Substitute groups of death with groups of so
much equality that if I was in a fantasy pool it would be very, very
hard to pick the top two teams in each group. (I went through a lot of
them on Friday). Yes, Peru vs Denmark may not sound very interesting but
it could determine who finishes second in that group. And when else
would you see these two teams play, other then in some meaningless
friendly.
Mr. Kelly then really got me going with this:
"Group D, featuring Argentina, Croatia, Iceland and Nigeria, looks the
most challenging on paper. Does that excite you? Probably not."
Who are you asking, Mr Kelly. Hopefully, not me. What a group. Apart
from Argentina-Iceland, have you ever watched Nigeria play? Have you
ever noticed how terribly, frustratingly exciting they can be to watch.

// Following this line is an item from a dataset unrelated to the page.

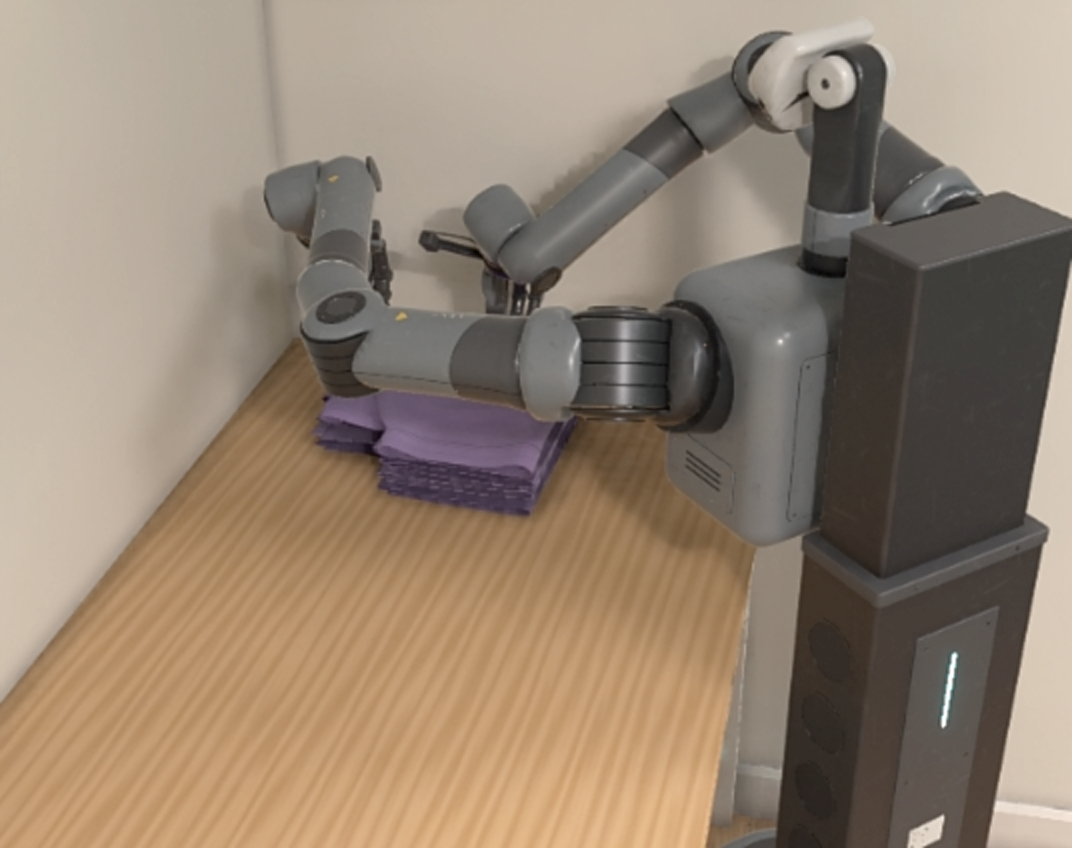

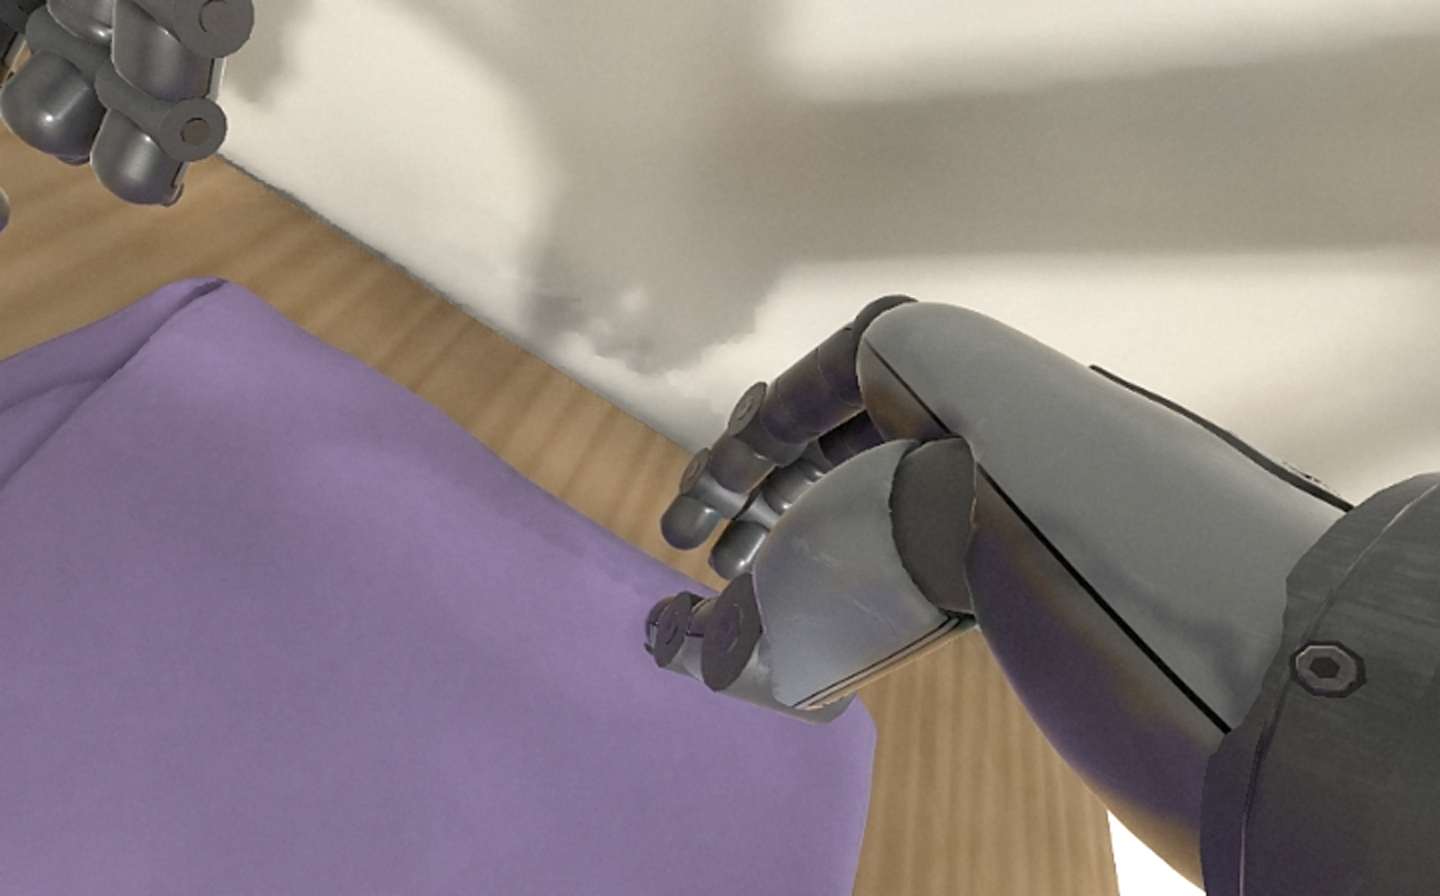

For your homework: Argentina-Nigeria, World Cup 2014. And Croatia? What a
joy to watch when they are in full flow. Croatia-Nigeria could be a
roller-coaster classic. And then there's Argentina-Iceland.
Say
it again, as I have many times since Friday. Argentina, Iceland.
Argentina play Iceland in the World Cup. Yes, Iceland may be the
hipster's dream team but consider the football and where they've come
from.
(On reflection, Argentina are also one of those
retro-hipster favourites so that adds another dimension to this clash.
Hipster heaven).
In 1982, the World Cup Champions, Argentina,
were defending their title at the World Cup in Spain. Football fans were
looking forward to seeing the much-hyped, new star of world football,
Diego Maradona. Ultimately, it all ended with a red card and a defeat by
Brazil.
A week before Argentina, World Champions, begun the
defence of their crown, Iceland played a match against Malta. It was not
a friendly. It was the first qualifying match for the European
Championships of 1984. It was a match between two teams who would battle
to not finish bottom of their qualifying group, again. Malta won 2-1
and nobody outside of Malta or Iceland really noticed. A meaningless
match between minnows.
Iceland's status as minnows did not change
for many years. In 1986 as Maradona led Argentina to their second World
Cup. Iceland were still not a country of any football significance.
Netherlands, the behemoth, were also not at that World Cup, just as they
had not qualified in 1982.
Iceland got a few mentions when
Eidur Gudjohnsen was banging in the goals for Chelsea and Barcelona from
2000-2009. Iceland were making progress now but they weren't really on
anybody's radar until they made it the 2014 World Cup qualifying
play-offs. That amazing progression from minnow to second place in a
qualifying group could have been luck. But what happened after that,
Euro 2016 and making it to Russia, is not only, of course, history but
maybe the start of something bigger.
So consider that Mr Kelly,
the story behind how Argentina and Iceland came to be playing each other
at a World Cup when you are watching on June 16th. And add this to it
as well: on one side Messi, Aguero, Higuain, Di Maria against Sigurdsson
(famous only because he is their current biggest name) and ten other
players who's names most of us will never remember. One of them, Birkir
Bjarnason, can't even get into Aston Villa's team in the English second
division. You have to be a football fan to get excited by the prospect
of what could happen when these two, so very different, teams meet.
More homework for you, Mr Kelly. Or do you remember the famous
Norwegian commentary after Norway beat England in 1981? "Margaret
Thatcher, your boys have taken one hell of a beating", and all that.
Aren't you excited by the possibility of an Icelandic version of it.
"Diego, God will not lend you his hand anymore. Now it is ours!"
Roll on June 16th. Where will you be, Mr Kelly?
(I have to save Benevento and Alberto Brignoli for tomorrow. They deserve their own day).